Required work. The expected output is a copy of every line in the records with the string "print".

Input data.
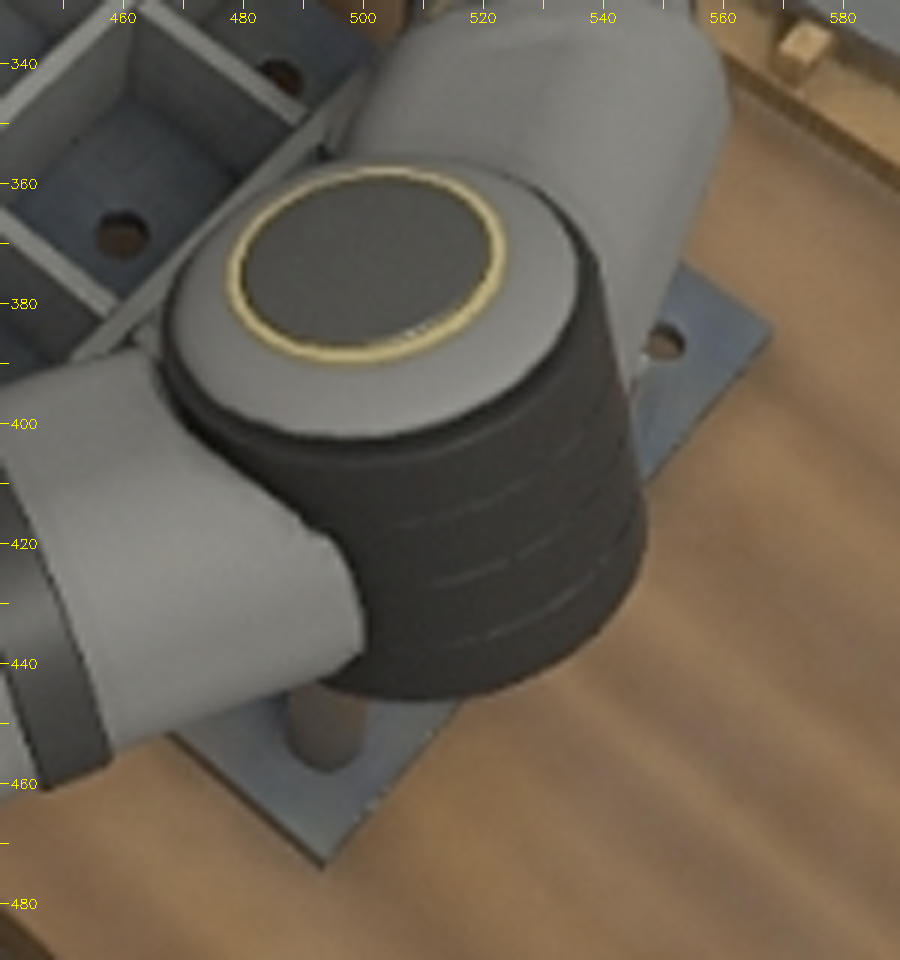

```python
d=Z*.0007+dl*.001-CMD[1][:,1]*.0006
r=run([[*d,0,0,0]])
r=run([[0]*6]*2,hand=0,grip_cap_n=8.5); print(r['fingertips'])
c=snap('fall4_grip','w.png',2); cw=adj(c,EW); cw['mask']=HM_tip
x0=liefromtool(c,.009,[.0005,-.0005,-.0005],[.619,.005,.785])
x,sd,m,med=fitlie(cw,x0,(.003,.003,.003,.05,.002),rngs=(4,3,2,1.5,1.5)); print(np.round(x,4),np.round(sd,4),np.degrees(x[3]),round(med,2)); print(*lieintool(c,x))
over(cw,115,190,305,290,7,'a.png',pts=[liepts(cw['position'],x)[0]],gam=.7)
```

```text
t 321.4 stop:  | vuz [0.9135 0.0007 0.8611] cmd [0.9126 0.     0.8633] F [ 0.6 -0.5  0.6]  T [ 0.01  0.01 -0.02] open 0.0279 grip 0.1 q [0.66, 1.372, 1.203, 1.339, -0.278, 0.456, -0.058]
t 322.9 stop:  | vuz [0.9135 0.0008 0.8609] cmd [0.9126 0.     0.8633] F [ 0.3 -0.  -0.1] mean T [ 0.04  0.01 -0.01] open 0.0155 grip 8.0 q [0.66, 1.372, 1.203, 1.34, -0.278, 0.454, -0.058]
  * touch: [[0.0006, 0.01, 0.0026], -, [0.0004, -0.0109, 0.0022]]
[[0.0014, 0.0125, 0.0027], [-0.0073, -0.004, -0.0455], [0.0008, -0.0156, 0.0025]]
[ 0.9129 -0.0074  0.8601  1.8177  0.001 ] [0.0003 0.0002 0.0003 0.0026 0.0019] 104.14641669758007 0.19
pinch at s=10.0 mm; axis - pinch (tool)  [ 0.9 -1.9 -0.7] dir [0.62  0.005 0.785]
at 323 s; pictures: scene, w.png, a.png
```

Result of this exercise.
r=run([[0]*6]*2,hand=0,grip_cap_n=8.5); print(r['fingertips'])
x,sd,m,med=fitlie(cw,x0,(.003,.003,.003,.05,.002),rngs=(4,3,2,1.5,1.5)); print(np.round(x,4),np.round(sd,4),np.degrees(x[3]),round(med,2)); print(*lieintool(c,x))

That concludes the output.